Tujuan bekerja menurut Islam ada dua, yaitu memenuhi kebutuhan sendiri dan keluarga, dan memenuhi
ibadah dan kepentingan sosial. Islam menjunjung tinggi nilai kerja, tetapi Islam juga memberi balasan
dalam memilih jenis pekerjaan yang halal dan haram.

B. Saran

Bekerja dengan sunguh-sunguh merupakan mencirikan seorang muslim yang taat kepada Allah Swt.
Allah tidak merubah nasib suatu kaum selain kaum itu merubah nasibnya sendiri, kehidupan kita tidak
terlepas dari kebutuhan-kebutuhan sandang dan pangan. Untuk memperoleh itu semua kita harus
bekerja untuk memperoleh kondisi ekonomi yang baik, Islam sudah memberikan penjelasan bagaimana
cara bekerja secara sungguh-sungguh dan professional.
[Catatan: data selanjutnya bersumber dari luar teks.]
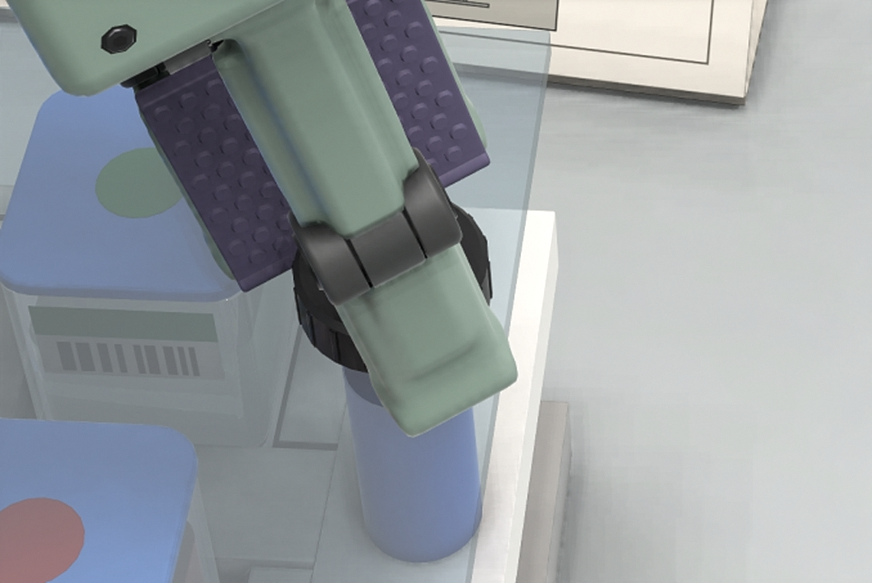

Marilah kita bekerja dengan sungguh-sungguh
untuk mendapatkan rahmat dan ridho Allah Swt dan memperoleh rezeki yang halal.

DAFTAR PUSTAKA

KH. Toto Tasmara, Membudayakan Etos Kerja Islam, Gema Insani Press, Jakarta, 2002, hlm. 2-26.

Prof. Dr. Muhammad Mutawalli asy-Sya’rawi, Jiwa dan Semangat Islam, Gema Insani Press, Jakarta,
1992, hlm. 36-38.Drs. M. Thalib, Pedoman Wiraswasta dan manajemen Islami, CV. Pustaka Mantiq, Solo,
1992, hlm. 18-20

KH. Toto Tasmara, Ibid, hlm. 73-139.